December 23, 2022

Editor    posted 16 Oct 2022, 11:44 AM

CNZ decision to defund Shakespeare Globe Centre New Zealand

Top Auckland Uni English Professor slams move to defund Shakespeare festival

NZ Herald 15 Oct, 2022 07:35 PM

A top Auckland University English Professor has written a highly-critical letter to the chief executive of a government agency that cut funding to a school Shakespeare festival on the basis it represents a “canon of imperialism”.

The decision by Creative NZ to not renew funding for the Sheilah Winn Shakespeare Festival, an annual event where school students perform excerpts from the bard’s plays, has sparked controversy both in New Zealand and abroad.

For the past decade, Shakespeare Globe Centre New Zealand has received about $30,000 per year for the festival from Creative NZ.

University of Auckland Emeritus Professor of English Michael Neill, of Mt Eden, wrote an open letter to Creative NZ describing the move as “highly questionable” and “ill-considered”. [More

Editor    posted 17 Oct 2022, 10:27 AM / edited 17 Oct 2022, 10:30 AM

Teacher defends Shakespeare after Creative NZ funding cut

From Morning Report, 8:10 am 17 Oct 2022

“To be or not to be?”, that is the question, and as far as Shakespeare is concerned, Creative New Zealand says the answer is “not”.

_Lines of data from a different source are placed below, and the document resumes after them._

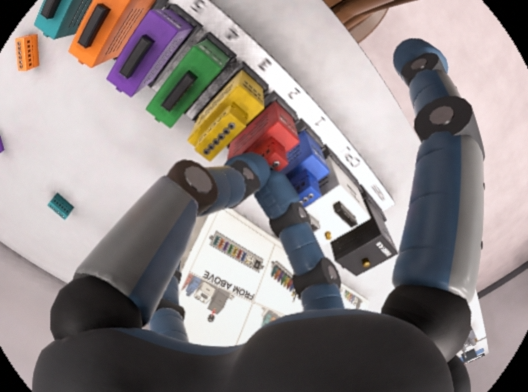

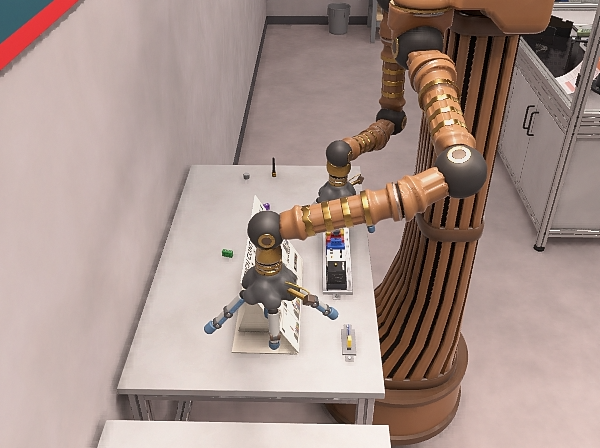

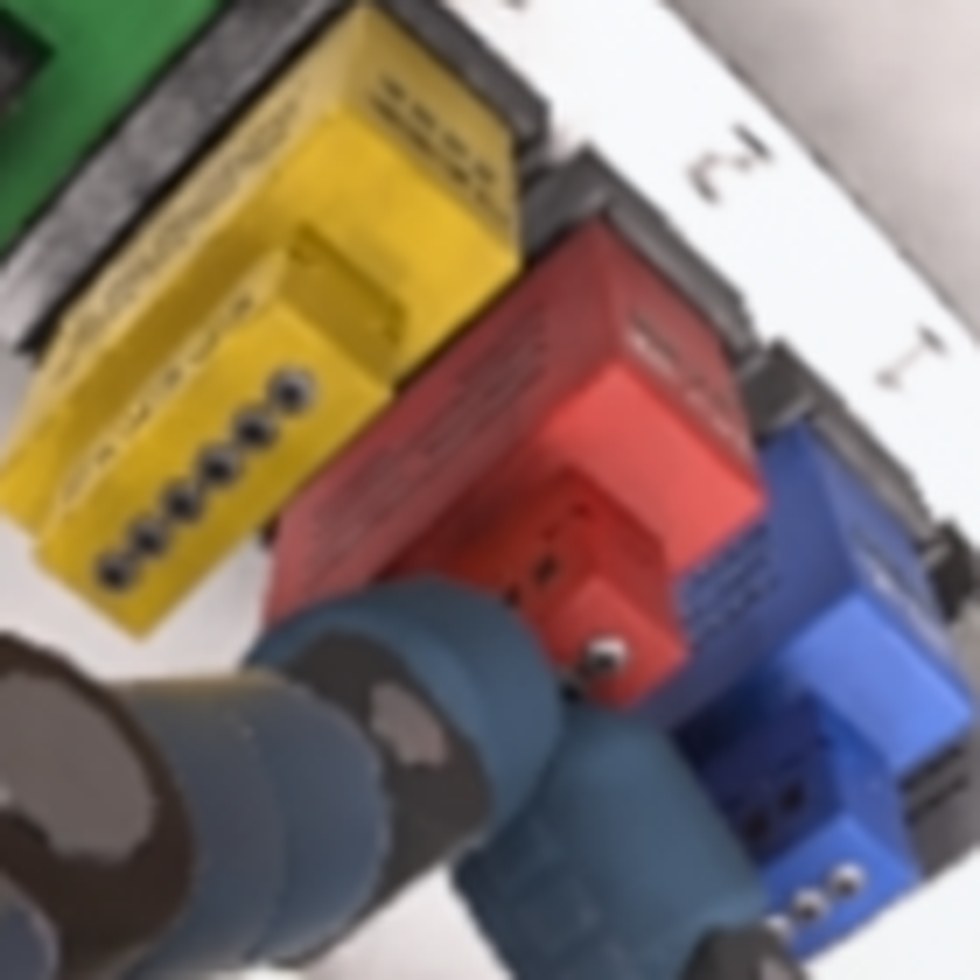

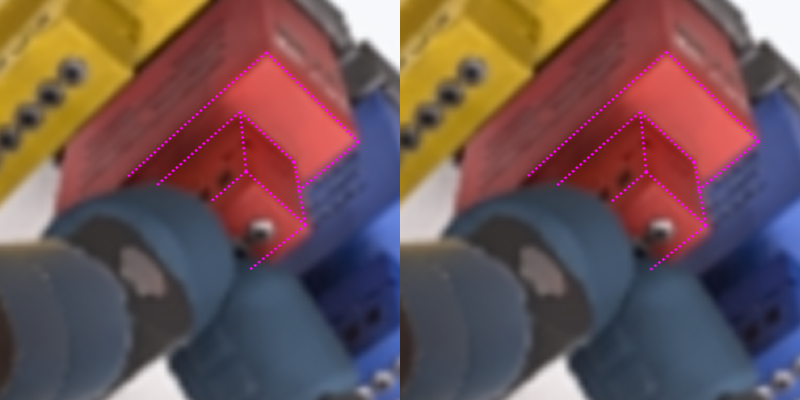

The arts funding body has pulled its support from a popular Sheilah Winn Shakespeare Festival, which has been running for the past few decades for high-school students, who perform extracts from Shakespeare’s plays.

Creative New Zealand ruled the Bard is “located within a canon of imperialism” and simply isn’t relevant for a “decolonising Aotearoa”.

Tania Roxborogh is an author and high school teacher who says the decision is misguided.

Morning Report invited Creative New Zealand to come on the programme but they were not available until 10am.

Listen duration7′ :56″

Editor    posted 17 Oct 2022, 04:50 PM

Kiwi incorporating Māori culture in Shakespeare hits out at decision to pull funding for school competition 

A young man who got the chance to perform at the iconic Globe theatre in London is lashing out at Creative New Zealand’s decision not to fund a school Shakespeare competition.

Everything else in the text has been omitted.